Following through on a promise from last year's State of the Union speech to try to help create well-paying U.S. jobs, President Barack Obama on Wednesday announced a new public-private manufacturing hub in North Carolina to develop next-generation power electronics.
Obama's announcement was meant to give manufacturing a boost in a state that has taken hits during the recession. "We're not going to turn things around overnight. A lot of jobs were lost in the textile industry and furniture making," he told 2,000 people gathered in an arena at North Carolina State University, in Raleigh.
But he expressed optimism about the prospects for change. "This can be a breakthrough year for America," he said. "The pieces are all there to start bringing back more of the jobs that we've lost over the past decade."
Obama's quick stop in North Carolina comes after the government reported last Friday that employers added just 74,000 jobs in December. The report raised fresh concerns about the pace of the economic recovery.
The unemployment rate also fell three-tenths of a percentage point, from 7 percent to 6.7 percent, its lowest level in more than five years, largely because a wave of job seekers had given up looking for work. That meant the government no longer counted them as unemployed.
The White House says that since the end of the recession, manufacturing has grown at the fastest pace in more than a decade, with more than half a million jobs added in the past four years. The figure includes the addition of about 80,000 jobs in just the past five months. "Manufacturing is a bright spot in this economy," Obama said.
The president used the occasion to push Congress to reinstate long-term unemployment benefits. The program expired late last month and immediately cut off financial aid for more than 1.3 million people who have exhausted their state-paid unemployment benefits. Votes in the Senate Tuesday on a pair of Democratic-drafted proposals to reinstate the program fell short of the tally needed for passage.

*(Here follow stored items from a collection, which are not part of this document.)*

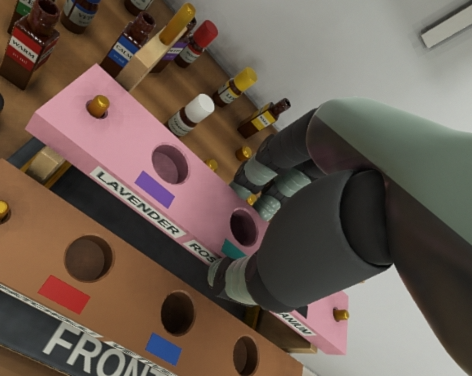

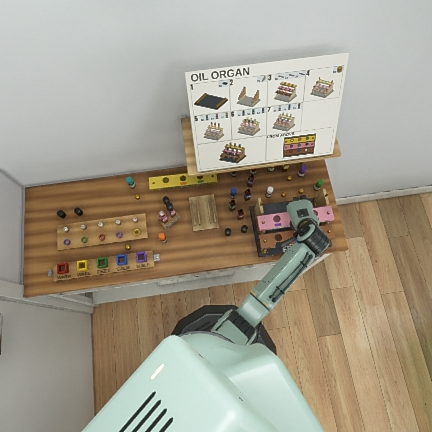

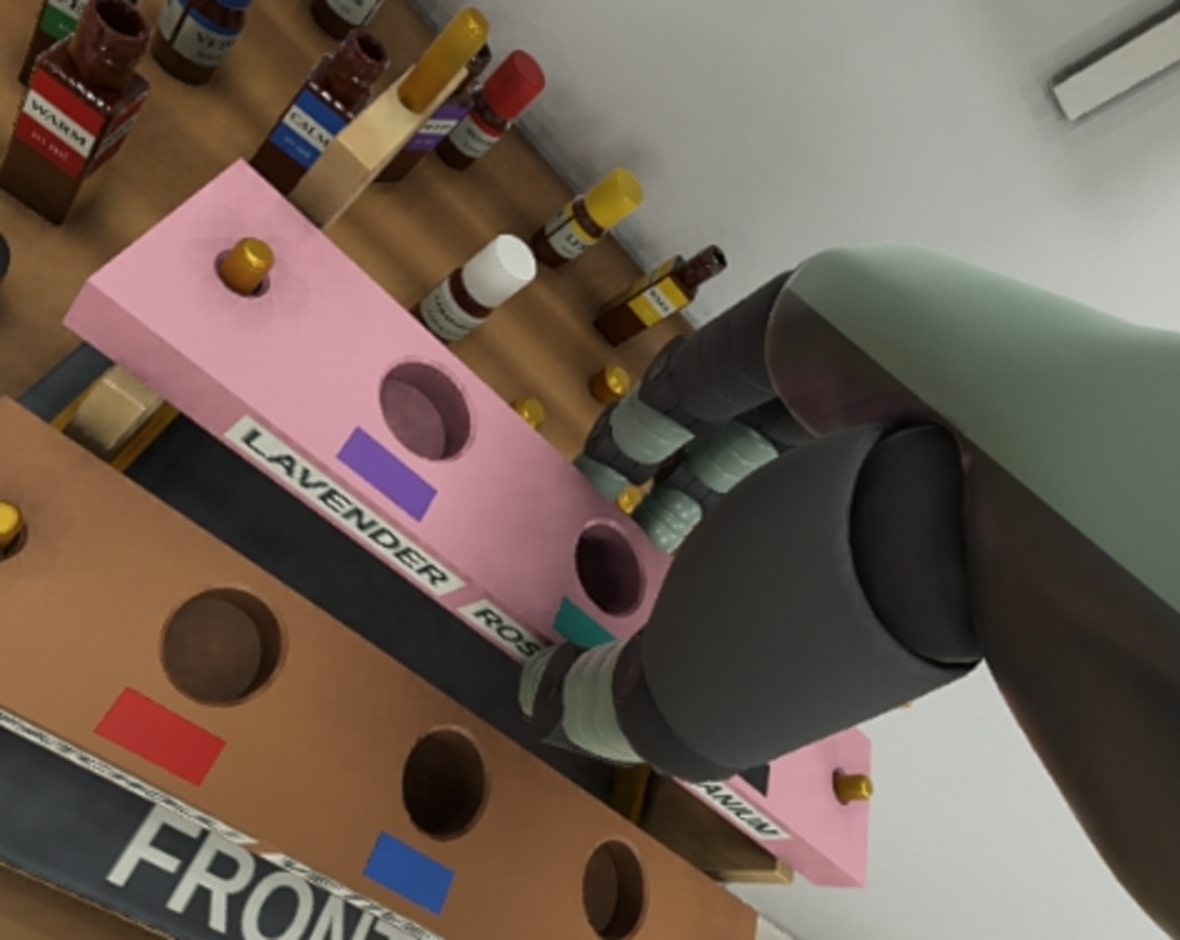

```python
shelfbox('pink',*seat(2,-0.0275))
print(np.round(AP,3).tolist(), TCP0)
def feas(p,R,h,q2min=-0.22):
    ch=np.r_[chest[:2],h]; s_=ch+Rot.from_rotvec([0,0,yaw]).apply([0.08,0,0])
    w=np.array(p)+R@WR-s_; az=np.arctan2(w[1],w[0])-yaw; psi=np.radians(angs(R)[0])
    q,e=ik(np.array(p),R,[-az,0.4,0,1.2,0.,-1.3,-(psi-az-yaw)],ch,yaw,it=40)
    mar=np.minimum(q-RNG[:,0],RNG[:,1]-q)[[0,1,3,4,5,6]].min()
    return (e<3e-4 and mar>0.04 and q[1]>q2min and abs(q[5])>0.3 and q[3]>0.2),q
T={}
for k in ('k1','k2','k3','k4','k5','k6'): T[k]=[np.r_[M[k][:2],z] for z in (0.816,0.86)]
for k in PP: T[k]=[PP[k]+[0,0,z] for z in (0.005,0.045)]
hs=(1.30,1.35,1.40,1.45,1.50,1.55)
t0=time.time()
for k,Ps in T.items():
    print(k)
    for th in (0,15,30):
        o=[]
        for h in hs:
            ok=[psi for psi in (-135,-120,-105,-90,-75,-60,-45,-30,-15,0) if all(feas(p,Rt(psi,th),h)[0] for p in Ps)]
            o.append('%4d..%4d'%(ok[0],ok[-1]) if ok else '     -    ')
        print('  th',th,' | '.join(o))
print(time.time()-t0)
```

"Where I can act on my own, without Congress, I'm going to do so. And today I'm here to act," Obama said to applause.
The new manufacturing institute will focus on developing the next generation of energy-efficient, high-power electronic chips and devices that will be used to help make products such as motors, consumer electronics and other devices that support the power grid. It's being steered by a consortium of 18 businesses and six universities, led by North Carolina State University.
Obama said his administration will announce two other innovation hubs in the coming weeks — one focusing on digital design and the other on lightweight metals. The program is being funded with $200 million in existing federal money.
Before his speech in Raleigh, Obama toured Vacon, a member of the consortium in nearby Durham that manufactures drives to make electric motors more energy-efficient by controlling their speed. "That means, ultimately, energy savings that we can spread across the entire economy," Obama told reporters as he toured the company in shirtsleeves.
While the economy was the reason for the president's trip, the visit wasn't without a dose of political drama.
Kay Hagan, the state's Democratic U.S. senator, did not plan to join Obama, as lawmakers often do when a president visits their turf. Her office said she would not be there because the Senate is in session, an explanation Republicans weren't buying. The GOP hopes unhappiness with Obama's health care law and Hagan's support for it will help topple her in November and help the party take back the Senate.
Hagan's decision has raised questions about whether Obama has become a liability for vulnerable Democrats facing re-election. But Obama praised her at the top of his speech, and she was likely to see him in the evening back at the White House for a private meeting with Senate Democrats.